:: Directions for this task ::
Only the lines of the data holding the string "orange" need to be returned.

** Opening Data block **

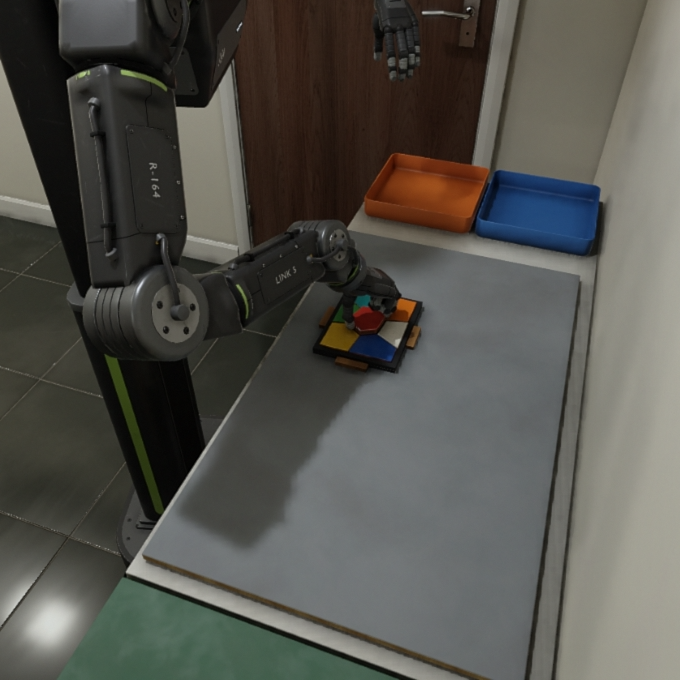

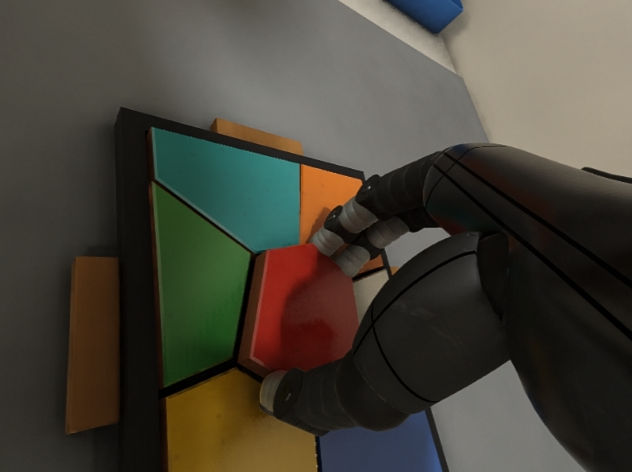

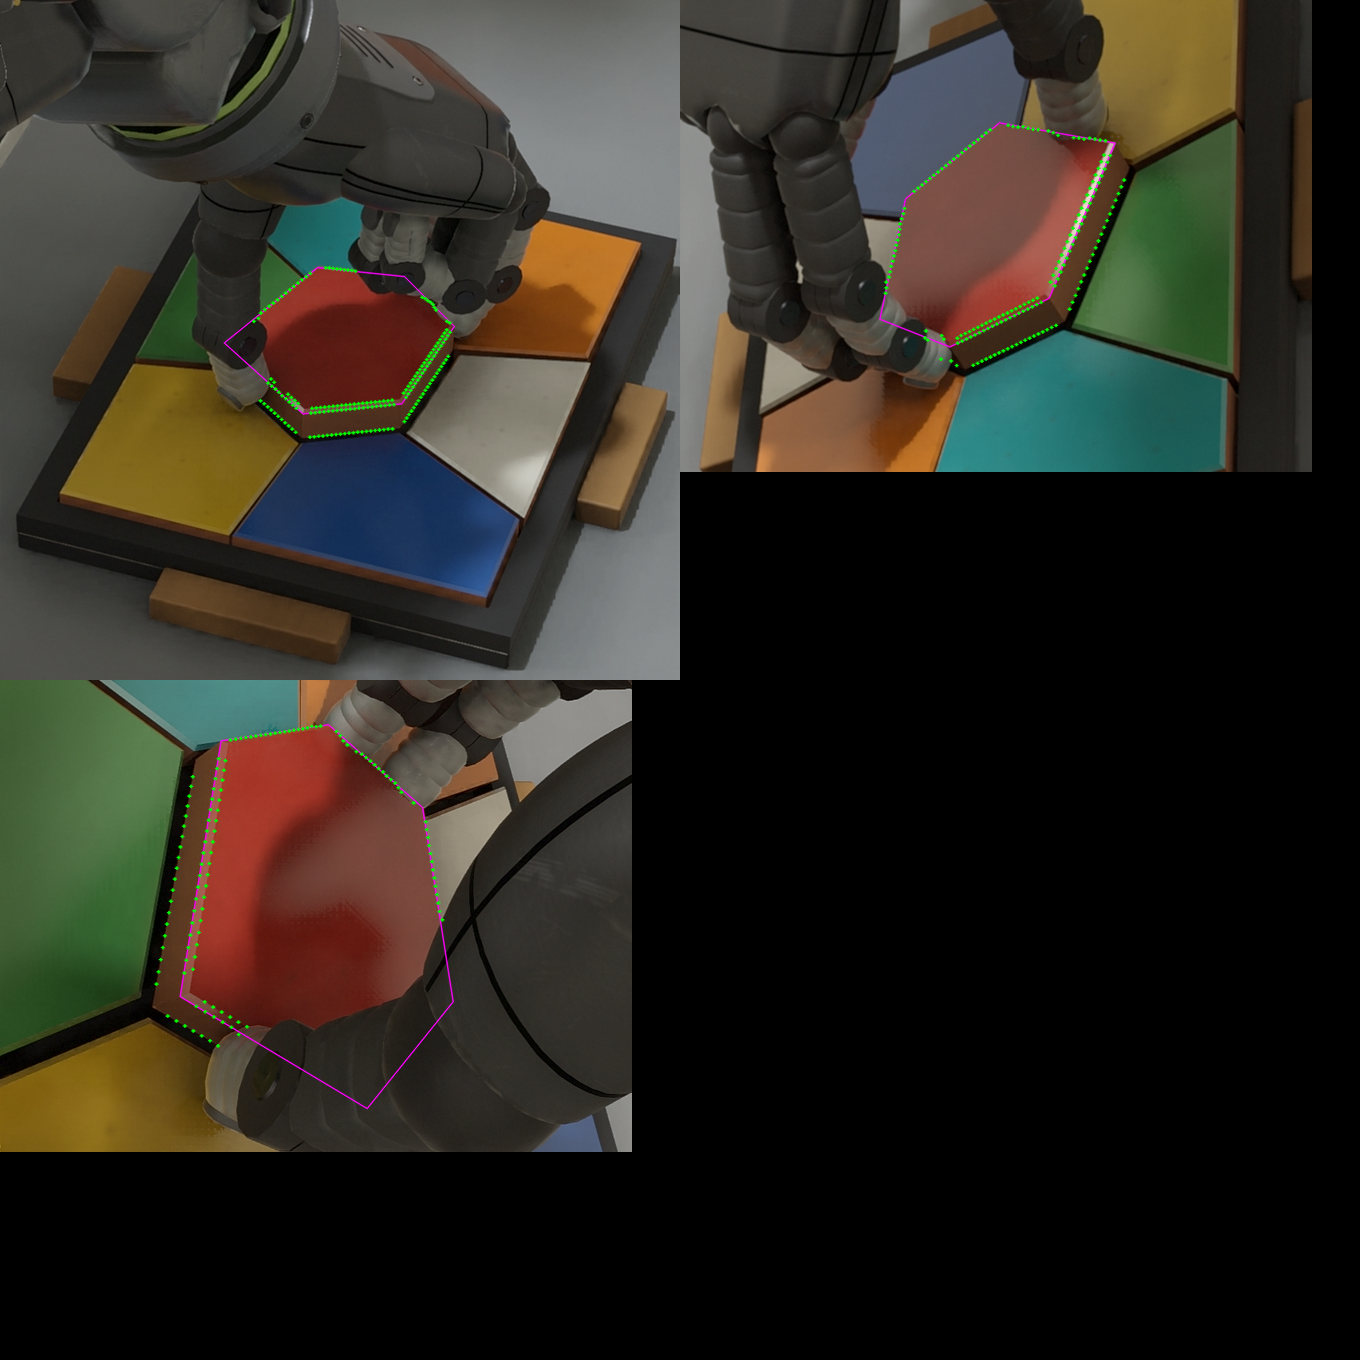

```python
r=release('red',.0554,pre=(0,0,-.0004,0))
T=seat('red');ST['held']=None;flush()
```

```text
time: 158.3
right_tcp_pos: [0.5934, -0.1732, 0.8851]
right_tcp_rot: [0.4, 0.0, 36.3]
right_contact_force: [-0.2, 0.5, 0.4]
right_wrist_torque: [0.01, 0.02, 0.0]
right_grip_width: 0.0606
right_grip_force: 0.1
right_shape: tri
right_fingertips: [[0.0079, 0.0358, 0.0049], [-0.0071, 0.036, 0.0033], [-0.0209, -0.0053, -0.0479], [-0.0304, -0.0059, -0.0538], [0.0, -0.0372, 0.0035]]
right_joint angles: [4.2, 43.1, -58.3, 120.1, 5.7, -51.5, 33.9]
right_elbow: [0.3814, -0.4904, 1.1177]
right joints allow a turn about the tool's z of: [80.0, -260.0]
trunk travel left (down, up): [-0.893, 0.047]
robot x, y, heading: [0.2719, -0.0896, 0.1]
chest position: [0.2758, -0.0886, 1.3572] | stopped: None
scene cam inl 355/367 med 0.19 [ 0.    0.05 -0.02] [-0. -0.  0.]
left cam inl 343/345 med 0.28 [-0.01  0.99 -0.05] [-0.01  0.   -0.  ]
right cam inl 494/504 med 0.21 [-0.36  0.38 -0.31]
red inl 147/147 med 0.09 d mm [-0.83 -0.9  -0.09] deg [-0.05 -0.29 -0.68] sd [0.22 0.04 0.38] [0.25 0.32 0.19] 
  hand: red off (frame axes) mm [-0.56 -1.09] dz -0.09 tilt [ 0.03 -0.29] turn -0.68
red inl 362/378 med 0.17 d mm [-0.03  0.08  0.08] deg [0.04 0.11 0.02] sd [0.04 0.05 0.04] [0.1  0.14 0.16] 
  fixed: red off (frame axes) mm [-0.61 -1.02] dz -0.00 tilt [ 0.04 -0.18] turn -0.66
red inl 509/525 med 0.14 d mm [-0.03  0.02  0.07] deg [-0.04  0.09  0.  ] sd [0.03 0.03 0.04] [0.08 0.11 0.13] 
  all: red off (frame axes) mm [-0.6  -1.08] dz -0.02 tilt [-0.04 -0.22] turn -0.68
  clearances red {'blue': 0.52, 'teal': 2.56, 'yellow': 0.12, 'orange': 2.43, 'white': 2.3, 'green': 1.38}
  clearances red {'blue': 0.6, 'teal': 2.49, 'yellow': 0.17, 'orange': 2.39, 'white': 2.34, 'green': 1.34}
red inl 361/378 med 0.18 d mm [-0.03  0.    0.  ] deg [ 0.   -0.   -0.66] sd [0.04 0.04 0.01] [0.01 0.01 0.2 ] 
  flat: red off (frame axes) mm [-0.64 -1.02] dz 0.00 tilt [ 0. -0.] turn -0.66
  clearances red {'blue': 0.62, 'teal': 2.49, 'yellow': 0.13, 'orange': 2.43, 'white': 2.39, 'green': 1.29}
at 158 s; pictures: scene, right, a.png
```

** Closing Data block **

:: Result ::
  clearances red {'blue': 0.52, 'teal': 2.56, 'yellow': 0.12, 'orange': 2.43, 'white': 2.3, 'green': 1.38}
  clearances red {'blue': 0.6, 'teal': 2.49, 'yellow': 0.17, 'orange': 2.39, 'white': 2.34, 'green': 1.34}
  clearances red {'blue': 0.62, 'teal': 2.49, 'yellow': 0.13, 'orange': 2.43, 'white': 2.39, 'green': 1.29}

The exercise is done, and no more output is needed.